Horizon for estimating the model and the correction factors

When performing seasonal adjustment on time series, it is possible to choose the number of observations to be used when estimating the model and the correction factors. Correction factors are the factors used in the pre-treatment and seasonal adjustment of the time series.

The whole time series is used to estimate the model and the correction factors.

Audit procedures

General revision policy

Seasonally adjusted data may change due to a revision of the unadjusted (raw) data or the addition of new data. Such changes are called revisions, and there are several ways to deal with the problem of revisions when publishing the seasonally adjusted statistics.

Seasonally adjusted data are revised in accordance with a well-defined and publicly available revision policy and release calendar.

Concurrent versus current adjustment

The model, filters, outliers and regression parameters are re-identified and re-estimated continuously as new or revised data become available.

Horizon for published revisions

The revision period for the seasonally adjusted results is limited to 3-4 years prior to the revision period of the unadjusted data, while older data are frozen.

Comment: The revision period for the seasonally adjusted figures is 4 years when new data are added. The whole time series may be revised when implementing new or improved methods.

Quality of seasonal adjustment

Evaluation of seasonally adjustment data

Continuous/periodical evaluation using standard measures proposed by different seasonal adjustment tools.

Quality measures for seasonal adjustment

For most of the series, a selected set of diagnostics and graphical facilities for bulk treatment of data is used.

A table containing selected quality indicators for the seasonal adjustment is available here.

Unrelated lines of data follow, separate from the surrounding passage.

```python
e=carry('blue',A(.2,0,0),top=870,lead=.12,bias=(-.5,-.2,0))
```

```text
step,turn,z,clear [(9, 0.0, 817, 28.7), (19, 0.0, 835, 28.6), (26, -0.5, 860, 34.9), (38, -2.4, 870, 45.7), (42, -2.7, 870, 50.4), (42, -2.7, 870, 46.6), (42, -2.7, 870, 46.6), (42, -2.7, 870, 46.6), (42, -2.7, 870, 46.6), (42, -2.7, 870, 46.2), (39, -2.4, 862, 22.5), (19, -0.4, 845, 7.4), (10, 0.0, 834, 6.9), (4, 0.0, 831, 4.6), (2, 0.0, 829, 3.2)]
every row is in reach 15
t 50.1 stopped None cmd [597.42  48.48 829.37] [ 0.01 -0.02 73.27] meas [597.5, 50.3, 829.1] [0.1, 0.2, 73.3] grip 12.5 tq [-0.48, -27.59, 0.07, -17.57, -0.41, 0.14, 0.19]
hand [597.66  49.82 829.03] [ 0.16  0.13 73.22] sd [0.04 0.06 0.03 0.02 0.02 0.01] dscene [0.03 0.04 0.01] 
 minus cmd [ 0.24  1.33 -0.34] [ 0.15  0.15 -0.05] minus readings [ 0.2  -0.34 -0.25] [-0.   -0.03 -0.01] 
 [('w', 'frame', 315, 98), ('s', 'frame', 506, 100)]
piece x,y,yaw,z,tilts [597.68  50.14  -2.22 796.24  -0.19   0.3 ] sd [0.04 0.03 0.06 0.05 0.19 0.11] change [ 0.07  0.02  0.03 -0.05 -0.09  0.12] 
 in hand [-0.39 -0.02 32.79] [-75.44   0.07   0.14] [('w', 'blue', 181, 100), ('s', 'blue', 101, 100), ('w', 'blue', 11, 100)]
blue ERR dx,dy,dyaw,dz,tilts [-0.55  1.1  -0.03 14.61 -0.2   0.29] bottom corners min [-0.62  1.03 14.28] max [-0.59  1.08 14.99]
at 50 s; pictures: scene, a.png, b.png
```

For more information on the quality indicators in the table see: metadata on methods: seasonal adjustment

Special cases

Seasonal adjustment of short time series

All series are sufficiently long to perform an optimal seasonal adjustment.

Treatment of problematic series

All problematic series are treated in a special way.

Posting procedures

Data availability

Unadjusted data, seasonally adjusted data and smoothed seasonally adjusted data are available.

Comments: Only unadjusted data are released for lower aggregates within manufacturing.

Press releases

In addition to raw data, at least one of the following series is released: Calendar adjusted, seasonally adjusted, smoothed seasonally adjusted (trend).